Однако войдем в тюрьму и посмотрим, куда злоба и бесчеловечность забросили несчастную женщину.
Барон с аббатисой спешили к башне по скрытой разросшимся кустарником аллее. Пойди принц по более отдаленной дороге, и следы ног на снегу выдали бы жестокую тайну.
Дойдя до башни, Шлеве и Леона направились не в ту дверь, возле которой неожиданно потухла лампа принца, а к решетке, которая образовала узкий проход вдоль стены. По другую ее сторону был пруд. Ветви деревьев скрывали небольшие ворота. У барона был от них ключ, и он без труда открыл замок. Старая крутая лестница вела наверх, откуда снова послышались тихие жалобные стоны.
Шлеве оглянулся, прислушиваясь. Ему показалось, что возле пруда в кустах что-то шевелится, и хотя он был уверен, что в этот час никого не может быть, насторожился.
— Пойдемте скорей, ведь время не ждет! — торопила его аббатиса, и камергер пошел вперед по узеньким ступенькам.
На лестнице было темно, и как бы опасаясь за свою прелестную спутницу, камергер вдруг остановился и схватил ее за руку.
Темнота и уединение возбуждающе действовали на него — этот человек пользовался каждым случаем, чтобы удовлетворить свою жажду наслаждений.
— Не беспокойтесь, я иду за вами! — Леона резко высвободила руку.
Шлеве вошел первый в комнату, слабо освещенную лунным светом, струившимся через решетчатое окно.

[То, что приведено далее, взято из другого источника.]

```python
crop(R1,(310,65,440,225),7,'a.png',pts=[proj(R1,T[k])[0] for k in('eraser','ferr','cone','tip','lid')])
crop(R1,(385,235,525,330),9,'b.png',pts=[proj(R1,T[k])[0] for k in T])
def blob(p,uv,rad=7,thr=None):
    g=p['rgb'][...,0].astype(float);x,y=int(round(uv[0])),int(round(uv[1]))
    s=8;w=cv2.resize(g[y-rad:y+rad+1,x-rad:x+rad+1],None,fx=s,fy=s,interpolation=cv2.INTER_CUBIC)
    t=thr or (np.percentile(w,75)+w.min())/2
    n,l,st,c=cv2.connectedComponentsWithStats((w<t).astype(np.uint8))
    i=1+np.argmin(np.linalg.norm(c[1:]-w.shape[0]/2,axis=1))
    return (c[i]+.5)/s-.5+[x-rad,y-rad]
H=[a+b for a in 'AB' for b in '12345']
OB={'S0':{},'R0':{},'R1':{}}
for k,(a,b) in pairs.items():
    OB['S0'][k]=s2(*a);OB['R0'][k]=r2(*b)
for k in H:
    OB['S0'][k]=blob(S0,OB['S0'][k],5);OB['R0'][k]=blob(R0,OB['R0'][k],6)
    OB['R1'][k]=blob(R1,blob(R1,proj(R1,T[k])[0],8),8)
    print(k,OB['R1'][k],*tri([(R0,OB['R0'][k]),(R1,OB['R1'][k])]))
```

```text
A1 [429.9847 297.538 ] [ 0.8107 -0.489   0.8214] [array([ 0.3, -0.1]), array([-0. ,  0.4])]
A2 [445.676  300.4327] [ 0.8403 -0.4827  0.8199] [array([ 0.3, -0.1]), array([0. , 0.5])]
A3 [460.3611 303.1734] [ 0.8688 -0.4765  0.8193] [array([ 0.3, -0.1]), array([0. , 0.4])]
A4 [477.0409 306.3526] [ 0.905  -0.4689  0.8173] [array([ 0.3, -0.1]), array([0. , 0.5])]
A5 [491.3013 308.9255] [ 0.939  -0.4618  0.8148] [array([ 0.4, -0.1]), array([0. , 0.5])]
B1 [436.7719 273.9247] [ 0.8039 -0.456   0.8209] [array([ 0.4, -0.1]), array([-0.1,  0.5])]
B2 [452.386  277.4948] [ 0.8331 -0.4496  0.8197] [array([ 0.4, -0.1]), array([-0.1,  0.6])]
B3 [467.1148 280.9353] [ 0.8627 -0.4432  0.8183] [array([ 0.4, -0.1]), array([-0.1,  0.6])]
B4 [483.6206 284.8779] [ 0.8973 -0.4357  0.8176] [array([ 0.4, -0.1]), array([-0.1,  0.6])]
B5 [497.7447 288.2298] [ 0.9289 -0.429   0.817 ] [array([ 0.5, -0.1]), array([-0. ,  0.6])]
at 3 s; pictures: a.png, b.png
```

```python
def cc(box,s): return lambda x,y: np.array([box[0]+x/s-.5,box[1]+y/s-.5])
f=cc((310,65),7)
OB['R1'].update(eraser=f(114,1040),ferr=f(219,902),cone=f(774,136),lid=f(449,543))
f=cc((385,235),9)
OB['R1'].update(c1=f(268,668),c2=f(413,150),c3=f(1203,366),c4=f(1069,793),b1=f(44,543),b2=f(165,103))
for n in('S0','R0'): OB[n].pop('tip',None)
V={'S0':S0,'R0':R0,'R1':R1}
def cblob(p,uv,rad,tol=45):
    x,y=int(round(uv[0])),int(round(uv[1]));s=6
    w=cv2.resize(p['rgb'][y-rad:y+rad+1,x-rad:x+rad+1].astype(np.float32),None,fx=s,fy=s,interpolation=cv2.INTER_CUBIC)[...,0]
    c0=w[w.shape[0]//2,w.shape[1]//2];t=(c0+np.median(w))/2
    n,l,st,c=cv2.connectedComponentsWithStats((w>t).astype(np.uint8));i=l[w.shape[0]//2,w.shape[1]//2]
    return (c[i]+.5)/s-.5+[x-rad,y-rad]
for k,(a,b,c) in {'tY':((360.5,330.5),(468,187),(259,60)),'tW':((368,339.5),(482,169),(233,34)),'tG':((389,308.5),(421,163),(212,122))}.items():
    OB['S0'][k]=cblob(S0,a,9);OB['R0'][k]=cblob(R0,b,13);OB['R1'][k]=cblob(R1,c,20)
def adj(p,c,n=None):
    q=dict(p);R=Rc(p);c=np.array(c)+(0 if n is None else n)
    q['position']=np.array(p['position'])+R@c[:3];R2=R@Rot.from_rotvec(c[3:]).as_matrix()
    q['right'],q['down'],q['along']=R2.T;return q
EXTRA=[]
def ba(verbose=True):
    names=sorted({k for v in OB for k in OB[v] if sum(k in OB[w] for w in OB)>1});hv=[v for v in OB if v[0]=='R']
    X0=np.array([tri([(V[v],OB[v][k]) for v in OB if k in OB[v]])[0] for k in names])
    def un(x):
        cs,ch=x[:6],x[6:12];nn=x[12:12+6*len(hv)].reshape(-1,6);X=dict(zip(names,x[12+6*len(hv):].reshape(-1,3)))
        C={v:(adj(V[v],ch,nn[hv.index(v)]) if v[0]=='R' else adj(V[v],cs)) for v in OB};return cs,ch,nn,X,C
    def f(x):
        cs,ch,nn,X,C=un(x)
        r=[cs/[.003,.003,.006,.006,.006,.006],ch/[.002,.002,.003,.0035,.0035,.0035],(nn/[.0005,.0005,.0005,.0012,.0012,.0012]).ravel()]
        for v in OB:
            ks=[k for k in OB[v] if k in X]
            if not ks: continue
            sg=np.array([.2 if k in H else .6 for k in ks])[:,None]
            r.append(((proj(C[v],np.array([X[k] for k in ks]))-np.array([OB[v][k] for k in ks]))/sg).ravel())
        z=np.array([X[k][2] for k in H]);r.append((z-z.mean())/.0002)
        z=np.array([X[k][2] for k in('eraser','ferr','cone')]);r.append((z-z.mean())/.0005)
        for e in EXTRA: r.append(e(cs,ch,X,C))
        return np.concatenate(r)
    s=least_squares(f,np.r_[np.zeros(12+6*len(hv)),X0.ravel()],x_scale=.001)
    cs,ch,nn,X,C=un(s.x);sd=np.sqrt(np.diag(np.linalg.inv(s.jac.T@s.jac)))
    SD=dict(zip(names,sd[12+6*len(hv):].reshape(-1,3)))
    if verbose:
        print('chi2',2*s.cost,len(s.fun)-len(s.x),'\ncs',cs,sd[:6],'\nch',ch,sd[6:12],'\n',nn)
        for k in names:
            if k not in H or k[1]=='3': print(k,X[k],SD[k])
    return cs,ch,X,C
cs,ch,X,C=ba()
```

Посреди комнаты, воздев кверху окоченевшие руки, стояла Маргарита.
Комната, где несчастная находилась уже почти два года, была узкой и небольшой. Она была пуста, только у стены, по другую сторону которой что-то удерживало принца, стояла постель.
Почти два года Маргарита в отчаянии билась о стены этой тюрьмы. Руки ее были изранены. Порой силы покидали ее, и она часами лежала без сознания, но чаще рыдания и стоны исторгала ее измученная душа. Они-то и слышались в лесу.
Но никто не являлся на ее призывы. Ворота открывались только для сурового насупленного человека, который раз в день приносил ей еду.
Долгие часы простаивала она у оконной решетки в надежде увидеть живую душу! Но увы! Казалось, все избегали окрестностей пруда.
Так и на этот раз она стояла у окна, ломая в отчаянии руки, как вдруг заметила под деревьями какую-то тень. Она стала следить за ней и вскоре догадалась, что это человек. Только она решила подать ему знак, надеясь на помощь, как отворились ворота, и она узнала камергера, которого смертельно боялась, и монахиню.